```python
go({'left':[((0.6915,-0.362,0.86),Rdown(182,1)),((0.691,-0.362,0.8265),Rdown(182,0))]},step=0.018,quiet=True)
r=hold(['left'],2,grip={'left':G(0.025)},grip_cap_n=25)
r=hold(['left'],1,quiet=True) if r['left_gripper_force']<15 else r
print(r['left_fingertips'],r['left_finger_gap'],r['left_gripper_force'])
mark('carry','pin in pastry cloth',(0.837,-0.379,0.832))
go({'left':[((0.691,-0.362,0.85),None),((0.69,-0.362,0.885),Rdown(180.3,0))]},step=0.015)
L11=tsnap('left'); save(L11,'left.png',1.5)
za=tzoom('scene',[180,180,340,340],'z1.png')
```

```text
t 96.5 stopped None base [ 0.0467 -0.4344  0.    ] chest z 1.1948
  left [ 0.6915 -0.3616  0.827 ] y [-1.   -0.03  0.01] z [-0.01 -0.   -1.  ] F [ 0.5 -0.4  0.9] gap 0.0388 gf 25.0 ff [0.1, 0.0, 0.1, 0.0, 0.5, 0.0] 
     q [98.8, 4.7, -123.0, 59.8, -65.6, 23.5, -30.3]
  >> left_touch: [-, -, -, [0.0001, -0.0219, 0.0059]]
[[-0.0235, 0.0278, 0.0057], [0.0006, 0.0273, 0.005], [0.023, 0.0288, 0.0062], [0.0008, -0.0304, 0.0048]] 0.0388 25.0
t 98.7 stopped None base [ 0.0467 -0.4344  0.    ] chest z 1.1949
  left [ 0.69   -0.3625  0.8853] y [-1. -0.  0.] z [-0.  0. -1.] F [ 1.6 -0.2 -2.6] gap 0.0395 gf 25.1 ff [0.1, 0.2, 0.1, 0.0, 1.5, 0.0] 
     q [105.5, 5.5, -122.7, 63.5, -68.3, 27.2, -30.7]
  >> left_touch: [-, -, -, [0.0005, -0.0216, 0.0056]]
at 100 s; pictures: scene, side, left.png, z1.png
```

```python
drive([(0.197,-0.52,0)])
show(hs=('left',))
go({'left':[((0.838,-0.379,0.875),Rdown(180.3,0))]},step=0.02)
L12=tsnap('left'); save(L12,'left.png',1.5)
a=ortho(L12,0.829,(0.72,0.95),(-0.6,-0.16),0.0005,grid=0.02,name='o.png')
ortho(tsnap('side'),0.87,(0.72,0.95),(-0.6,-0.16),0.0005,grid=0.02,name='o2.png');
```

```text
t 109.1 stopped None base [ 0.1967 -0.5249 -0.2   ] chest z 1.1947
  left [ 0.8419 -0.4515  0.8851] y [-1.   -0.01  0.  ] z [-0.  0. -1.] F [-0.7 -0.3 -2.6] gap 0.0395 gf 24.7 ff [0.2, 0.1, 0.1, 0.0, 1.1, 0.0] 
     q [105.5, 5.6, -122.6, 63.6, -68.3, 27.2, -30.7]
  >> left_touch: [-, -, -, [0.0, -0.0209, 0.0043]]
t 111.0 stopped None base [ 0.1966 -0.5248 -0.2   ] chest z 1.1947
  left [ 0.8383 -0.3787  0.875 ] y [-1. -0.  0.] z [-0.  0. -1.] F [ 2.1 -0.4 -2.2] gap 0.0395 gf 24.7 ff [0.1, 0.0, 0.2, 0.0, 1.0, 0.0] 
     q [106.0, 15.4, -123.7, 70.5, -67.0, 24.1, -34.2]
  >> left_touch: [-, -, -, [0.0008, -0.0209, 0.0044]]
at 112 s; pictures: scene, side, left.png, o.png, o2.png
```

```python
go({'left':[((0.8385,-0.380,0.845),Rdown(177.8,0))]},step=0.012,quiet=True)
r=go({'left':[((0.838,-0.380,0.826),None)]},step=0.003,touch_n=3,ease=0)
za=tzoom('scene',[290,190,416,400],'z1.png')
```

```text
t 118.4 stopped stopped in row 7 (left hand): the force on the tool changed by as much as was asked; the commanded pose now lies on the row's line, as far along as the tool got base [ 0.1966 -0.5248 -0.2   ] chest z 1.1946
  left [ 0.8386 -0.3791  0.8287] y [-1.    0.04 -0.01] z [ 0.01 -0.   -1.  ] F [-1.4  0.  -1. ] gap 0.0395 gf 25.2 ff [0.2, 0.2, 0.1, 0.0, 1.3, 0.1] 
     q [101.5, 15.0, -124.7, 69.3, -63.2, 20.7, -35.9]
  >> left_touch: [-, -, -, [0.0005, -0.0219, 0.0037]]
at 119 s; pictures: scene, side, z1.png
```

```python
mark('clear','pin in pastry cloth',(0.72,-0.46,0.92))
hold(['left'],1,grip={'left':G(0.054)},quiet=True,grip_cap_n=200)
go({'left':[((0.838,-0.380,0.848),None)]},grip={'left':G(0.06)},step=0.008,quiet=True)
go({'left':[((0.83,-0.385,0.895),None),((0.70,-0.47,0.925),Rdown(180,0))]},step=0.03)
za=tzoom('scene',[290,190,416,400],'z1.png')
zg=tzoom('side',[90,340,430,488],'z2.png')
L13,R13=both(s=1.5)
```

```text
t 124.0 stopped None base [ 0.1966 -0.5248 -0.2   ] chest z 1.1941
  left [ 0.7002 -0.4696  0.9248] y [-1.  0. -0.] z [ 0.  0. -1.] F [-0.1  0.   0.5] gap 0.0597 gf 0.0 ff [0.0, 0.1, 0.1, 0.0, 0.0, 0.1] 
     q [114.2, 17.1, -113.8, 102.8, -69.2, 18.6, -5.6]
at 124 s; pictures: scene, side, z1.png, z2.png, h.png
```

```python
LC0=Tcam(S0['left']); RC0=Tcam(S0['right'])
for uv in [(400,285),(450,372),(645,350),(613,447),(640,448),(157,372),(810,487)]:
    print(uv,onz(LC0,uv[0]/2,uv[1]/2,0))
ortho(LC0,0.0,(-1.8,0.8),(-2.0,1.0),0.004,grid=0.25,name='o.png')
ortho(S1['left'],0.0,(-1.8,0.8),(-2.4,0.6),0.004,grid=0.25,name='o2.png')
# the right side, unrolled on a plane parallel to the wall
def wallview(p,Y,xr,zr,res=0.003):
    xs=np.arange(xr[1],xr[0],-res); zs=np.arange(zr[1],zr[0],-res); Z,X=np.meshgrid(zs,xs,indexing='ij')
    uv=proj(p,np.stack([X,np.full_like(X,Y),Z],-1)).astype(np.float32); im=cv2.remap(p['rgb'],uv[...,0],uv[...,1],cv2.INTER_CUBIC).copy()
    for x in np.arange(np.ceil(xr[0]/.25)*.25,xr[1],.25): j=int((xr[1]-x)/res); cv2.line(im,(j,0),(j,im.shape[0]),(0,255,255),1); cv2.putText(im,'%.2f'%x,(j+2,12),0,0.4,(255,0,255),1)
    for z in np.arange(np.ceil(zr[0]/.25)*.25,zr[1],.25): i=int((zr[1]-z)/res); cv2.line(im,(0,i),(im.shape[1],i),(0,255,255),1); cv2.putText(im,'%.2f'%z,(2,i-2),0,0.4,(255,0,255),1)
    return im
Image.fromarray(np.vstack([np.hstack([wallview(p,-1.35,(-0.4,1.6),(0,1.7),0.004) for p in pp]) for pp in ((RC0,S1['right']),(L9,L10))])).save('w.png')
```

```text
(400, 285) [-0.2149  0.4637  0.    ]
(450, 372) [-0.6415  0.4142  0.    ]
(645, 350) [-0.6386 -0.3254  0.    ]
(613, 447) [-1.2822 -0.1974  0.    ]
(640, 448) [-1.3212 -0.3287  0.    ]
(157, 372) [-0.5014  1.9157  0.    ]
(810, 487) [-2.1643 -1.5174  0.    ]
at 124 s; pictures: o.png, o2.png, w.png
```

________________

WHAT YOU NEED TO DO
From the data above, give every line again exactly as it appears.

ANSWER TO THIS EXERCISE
```python
go({'left':[((0.6915,-0.362,0.86),Rdown(182,1)),((0.691,-0.362,0.8265),Rdown(182,0))]},step=0.018,quiet=True)
r=hold(['left'],2,grip={'left':G(0.025)},grip_cap_n=25)
r=hold(['left'],1,quiet=True) if r['left_gripper_force']<15 else r
print(r['left_fingertips'],r['left_finger_gap'],r['left_gripper_force'])
mark('carry','pin in pastry cloth',(0.837,-0.379,0.832))
go({'left':[((0.691,-0.362,0.85),None),((0.69,-0.362,0.885),Rdown(180.3,0))]},step=0.015)
L11=tsnap('left'); save(L11,'left.png',1.5)
za=tzoom('scene',[180,180,340,340],'z1.png')
```

```text
t 96.5 stopped None base [ 0.0467 -0.4344  0.    ] chest z 1.1948
  left [ 0.6915 -0.3616  0.827 ] y [-1.   -0.03  0.01] z [-0.01 -0.   -1.  ] F [ 0.5 -0.4  0.9] gap 0.0388 gf 25.0 ff [0.1, 0.0, 0.1, 0.0, 0.5, 0.0] 
     q [98.8, 4.7, -123.0, 59.8, -65.6, 23.5, -30.3]
  >> left_touch: [-, -, -, [0.0001, -0.0219, 0.0059]]
[[-0.0235, 0.0278, 0.0057], [0.0006, 0.0273, 0.005], [0.023, 0.0288, 0.0062], [0.0008, -0.0304, 0.0048]] 0.0388 25.0
t 98.7 stopped None base [ 0.0467 -0.4344  0.    ] chest z 1.1949
  left [ 0.69   -0.3625  0.8853] y [-1. -0.  0.] z [-0.  0. -1.] F [ 1.6 -0.2 -2.6] gap 0.0395 gf 25.1 ff [0.1, 0.2, 0.1, 0.0, 1.5, 0.0] 
     q [105.5, 5.5, -122.7, 63.5, -68.3, 27.2, -30.7]
  >> left_touch: [-, -, -, [0.0005, -0.0216, 0.0056]]
at 100 s; pictures: scene, side, left.png, z1.png
```

```python
drive([(0.197,-0.52,0)])
show(hs=('left',))
go({'left':[((0.838,-0.379,0.875),Rdown(180.3,0))]},step=0.02)
L12=tsnap('left'); save(L12,'left.png',1.5)
a=ortho(L12,0.829,(0.72,0.95),(-0.6,-0.16),0.0005,grid=0.02,name='o.png')
ortho(tsnap('side'),0.87,(0.72,0.95),(-0.6,-0.16),0.0005,grid=0.02,name='o2.png');
```

```text
t 109.1 stopped None base [ 0.1967 -0.5249 -0.2   ] chest z 1.1947
  left [ 0.8419 -0.4515  0.8851] y [-1.   -0.01  0.  ] z [-0.  0. -1.] F [-0.7 -0.3 -2.6] gap 0.0395 gf 24.7 ff [0.2, 0.1, 0.1, 0.0, 1.1, 0.0] 
     q [105.5, 5.6, -122.6, 63.6, -68.3, 27.2, -30.7]
  >> left_touch: [-, -, -, [0.0, -0.0209, 0.0043]]
t 111.0 stopped None base [ 0.1966 -0.5248 -0.2   ] chest z 1.1947
  left [ 0.8383 -0.3787  0.875 ] y [-1. -0.  0.] z [-0.  0. -1.] F [ 2.1 -0.4 -2.2] gap 0.0395 gf 24.7 ff [0.1, 0.0, 0.2, 0.0, 1.0, 0.0] 
     q [106.0, 15.4, -123.7, 70.5, -67.0, 24.1, -34.2]
  >> left_touch: [-, -, -, [0.0008, -0.0209, 0.0044]]
at 112 s; pictures: scene, side, left.png, o.png, o2.png
```

```python
go({'left':[((0.8385,-0.380,0.845),Rdown(177.8,0))]},step=0.012,quiet=True)
r=go({'left':[((0.838,-0.380,0.826),None)]},step=0.003,touch_n=3,ease=0)
za=tzoom('scene',[290,190,416,400],'z1.png')
```

```text
t 118.4 stopped stopped in row 7 (left hand): the force on the tool changed by as much as was asked; the commanded pose now lies on the row's line, as far along as the tool got base [ 0.1966 -0.5248 -0.2   ] chest z 1.1946
  left [ 0.8386 -0.3791  0.8287] y [-1.    0.04 -0.01] z [ 0.01 -0.   -1.  ] F [-1.4  0.  -1. ] gap 0.0395 gf 25.2 ff [0.2, 0.2, 0.1, 0.0, 1.3, 0.1] 
     q [101.5, 15.0, -124.7, 69.3, -63.2, 20.7, -35.9]
  >> left_touch: [-, -, -, [0.0005, -0.0219, 0.0037]]
at 119 s; pictures: scene, side, z1.png
```

```python
mark('clear','pin in pastry cloth',(0.72,-0.46,0.92))
hold(['left'],1,grip={'left':G(0.054)},quiet=True,grip_cap_n=200)
go({'left':[((0.838,-0.380,0.848),None)]},grip={'left':G(0.06)},step=0.008,quiet=True)
go({'left':[((0.83,-0.385,0.895),None),((0.70,-0.47,0.925),Rdown(180,0))]},step=0.03)
za=tzoom('scene',[290,190,416,400],'z1.png')
zg=tzoom('side',[90,340,430,488],'z2.png')
L13,R13=both(s=1.5)
```

```text
t 124.0 stopped None base [ 0.1966 -0.5248 -0.2   ] chest z 1.1941
  left [ 0.7002 -0.4696  0.9248] y [-1.  0. -0.] z [ 0.  0. -1.] F [-0.1  0.   0.5] gap 0.0597 gf 0.0 ff [0.0, 0.1, 0.1, 0.0, 0.0, 0.1] 
     q [114.2, 17.1, -113.8, 102.8, -69.2, 18.6, -5.6]
at 124 s; pictures: scene, side, z1.png, z2.png, h.png
```

```python
LC0=Tcam(S0['left']); RC0=Tcam(S0['right'])
for uv in [(400,285),(450,372),(645,350),(613,447),(640,448),(157,372),(810,487)]:
    print(uv,onz(LC0,uv[0]/2,uv[1]/2,0))
ortho(LC0,0.0,(-1.8,0.8),(-2.0,1.0),0.004,grid=0.25,name='o.png')
ortho(S1['left'],0.0,(-1.8,0.8),(-2.4,0.6),0.004,grid=0.25,name='o2.png')
# the right side, unrolled on a plane parallel to the wall
def wallview(p,Y,xr,zr,res=0.003):
    xs=np.arange(xr[1],xr[0],-res); zs=np.arange(zr[1],zr[0],-res); Z,X=np.meshgrid(zs,xs,indexing='ij')
    uv=proj(p,np.stack([X,np.full_like(X,Y),Z],-1)).astype(np.float32); im=cv2.remap(p['rgb'],uv[...,0],uv[...,1],cv2.INTER_CUBIC).copy()
    for x in np.arange(np.ceil(xr[0]/.25)*.25,xr[1],.25): j=int((xr[1]-x)/res); cv2.line(im,(j,0),(j,im.shape[0]),(0,255,255),1); cv2.putText(im,'%.2f'%x,(j+2,12),0,0.4,(255,0,255),1)
    for z in np.arange(np.ceil(zr[0]/.25)*.25,zr[1],.25): i=int((zr[1]-z)/res); cv2.line(im,(0,i),(im.shape[1],i),(0,255,255),1); cv2.putText(im,'%.2f'%z,(2,i-2),0,0.4,(255,0,255),1)
    return im
Image.fromarray(np.vstack([np.hstack([wallview(p,-1.35,(-0.4,1.6),(0,1.7),0.004) for p in pp]) for pp in ((RC0,S1['right']),(L9,L10))])).save('w.png')
```

```text
(400, 285) [-0.2149  0.4637  0.    ]
(450, 372) [-0.6415  0.4142  0.    ]
(645, 350) [-0.6386 -0.3254  0.    ]
(613, 447) [-1.2822 -0.1974  0.    ]
(640, 448) [-1.3212 -0.3287  0.    ]
(157, 372) [-0.5014  1.9157  0.    ]
(810, 487) [-2.1643 -1.5174  0.    ]
at 124 s; pictures: o.png, o2.png, w.png
```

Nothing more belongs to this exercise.